But at least, plagued as he had been by the past, he had until recently believed the horrors he had both experience and instigated to be confined to that then, sealed away by time.
Until the Scales Master had come along and ruined everything. Since he had revived Marik, Malik had feverishly been searching for a way to send the monstrous man back to the Shadow Realm without forcing anyone to duel him, and thereby risk being sent there themselves. But his research had turned up nothing, and so he had settled for the next best thing: preparing to duel Marik himself.
He set his jaw. "Let me get my deck," he said quietly, a vast reversal in volume from his earlier yelling. "Then let's go."
"Ah," Isis said, a bit of concern settling onto her brow as she carefully watched her volatile younger brother. "That…will not be necessary. Ms. Gardner took the situation…by the hair as it were."
Rishid stifled a snort, and Malik stared at them both with confusion. He was beginning to understand that more was going on than they had told him, and he knew it was because they were worried about how he would take whatever news they had.

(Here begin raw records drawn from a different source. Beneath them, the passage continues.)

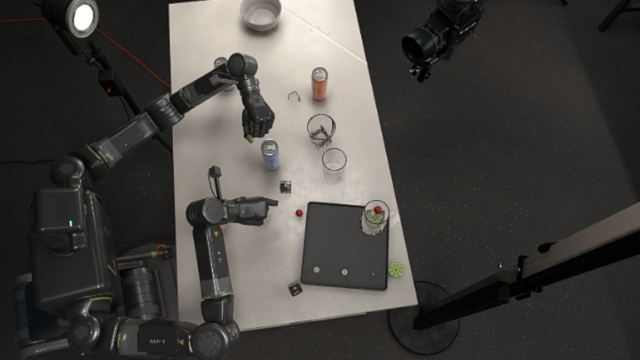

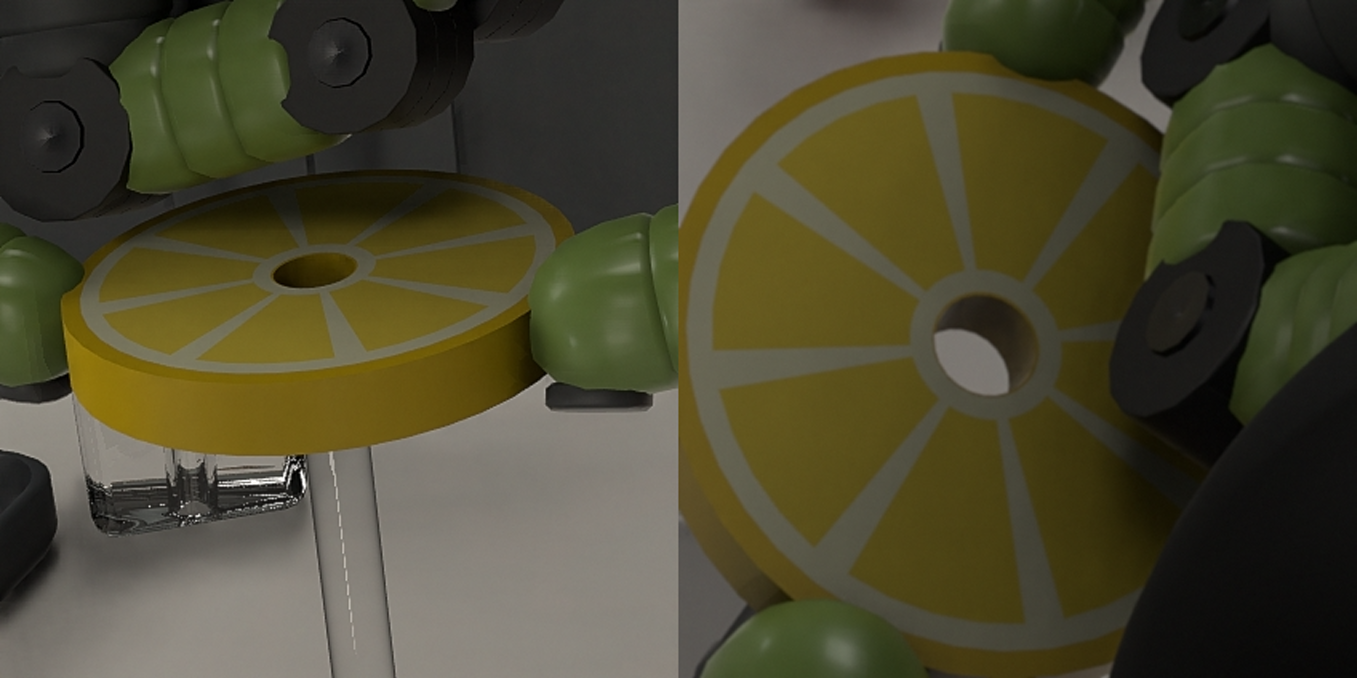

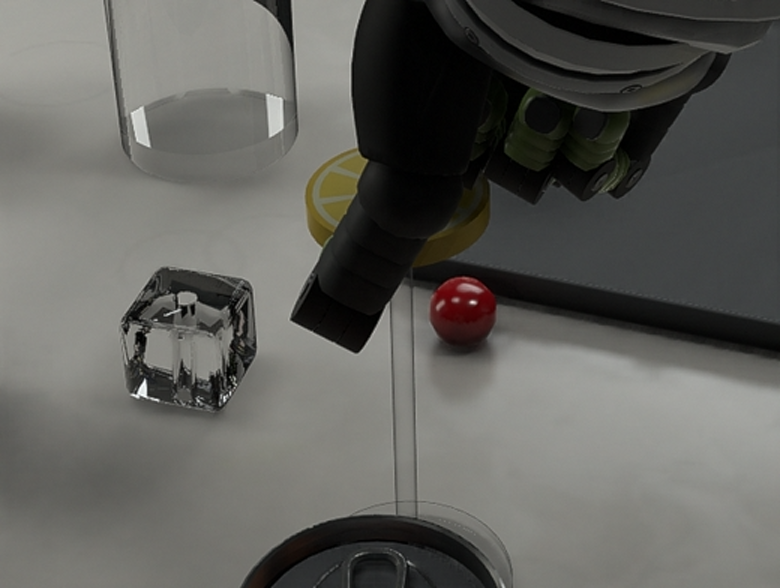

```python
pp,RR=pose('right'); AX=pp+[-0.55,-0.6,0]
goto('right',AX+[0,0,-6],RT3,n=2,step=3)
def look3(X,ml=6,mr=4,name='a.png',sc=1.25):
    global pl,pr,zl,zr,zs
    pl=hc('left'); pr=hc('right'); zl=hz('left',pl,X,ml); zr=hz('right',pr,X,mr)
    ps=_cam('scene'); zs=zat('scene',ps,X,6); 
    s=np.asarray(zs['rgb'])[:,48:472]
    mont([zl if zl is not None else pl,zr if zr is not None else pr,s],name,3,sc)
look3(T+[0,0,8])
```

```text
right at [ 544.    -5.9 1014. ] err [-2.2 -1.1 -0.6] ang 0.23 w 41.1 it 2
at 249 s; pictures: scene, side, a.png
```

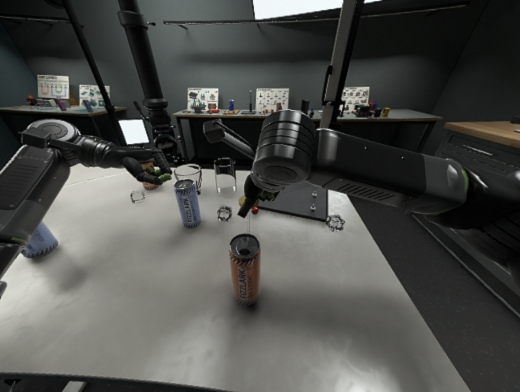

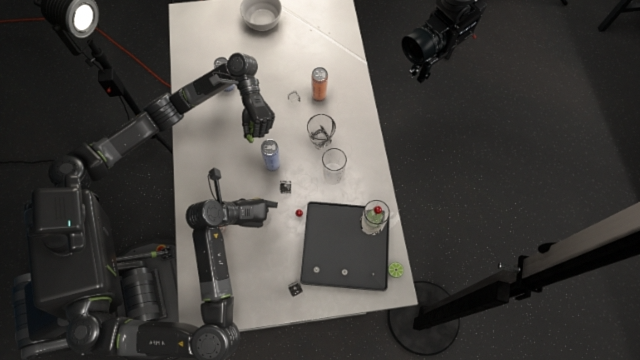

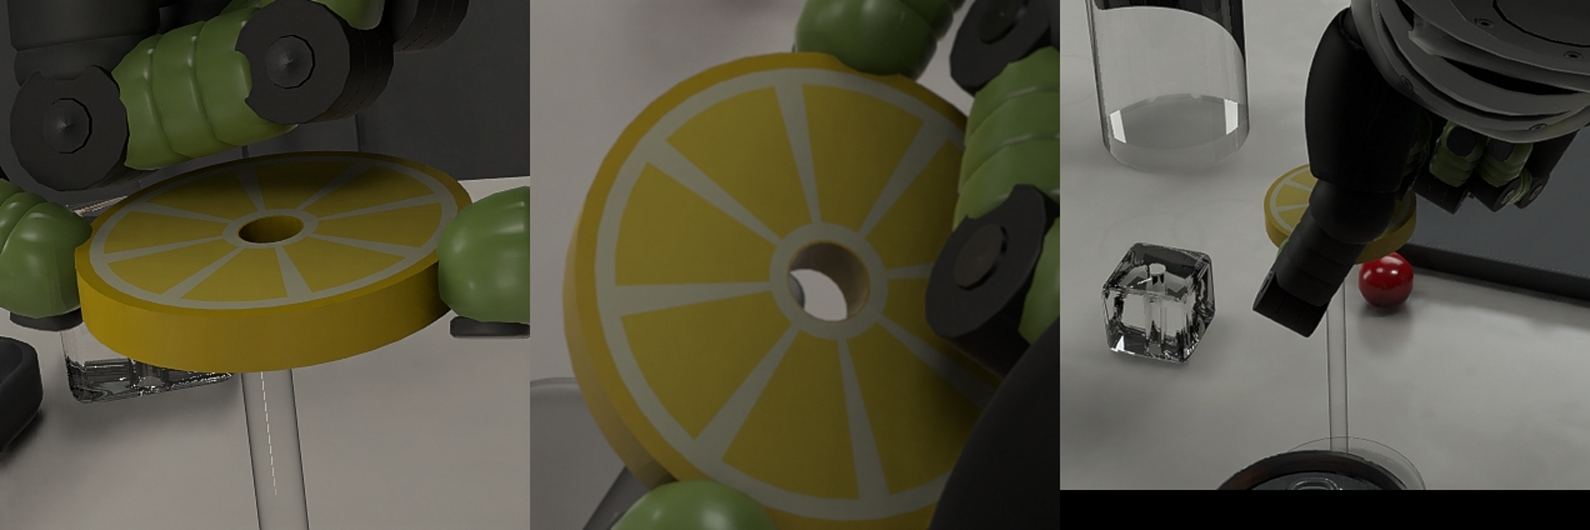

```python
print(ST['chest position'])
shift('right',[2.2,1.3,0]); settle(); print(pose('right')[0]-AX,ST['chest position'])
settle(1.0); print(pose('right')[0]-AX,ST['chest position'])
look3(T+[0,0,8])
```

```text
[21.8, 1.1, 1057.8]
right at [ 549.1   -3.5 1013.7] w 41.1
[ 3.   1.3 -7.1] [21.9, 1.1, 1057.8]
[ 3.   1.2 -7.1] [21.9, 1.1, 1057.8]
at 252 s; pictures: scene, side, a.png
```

So, carefully, he pushed away his own tangle of emotions. If Rishid and Isis were not worried, then he need not be worried either. He trusted them, and they trusted him, and he would never, ever betray that trust again.
Taking in a deep breath, the young man carefully picked up his chair, and he sat himself back down, forcing back the adrenaline thrumming in his dilated veins.
Isis gave a hum of approval that made everything bearable, and Rishid clapped him on the shoulder.
"Tell me, brother," the older woman said, after taking a dainty bite of her food. "What do you know of chainsaws?"
Malik blinked. "What does that have to do with anything?"
Rishid snorted again, and Isis bit back a smile of her own. "Do you know," she said lightly. "I think this way is best after all. It shall indeed be interesting to see what happens next."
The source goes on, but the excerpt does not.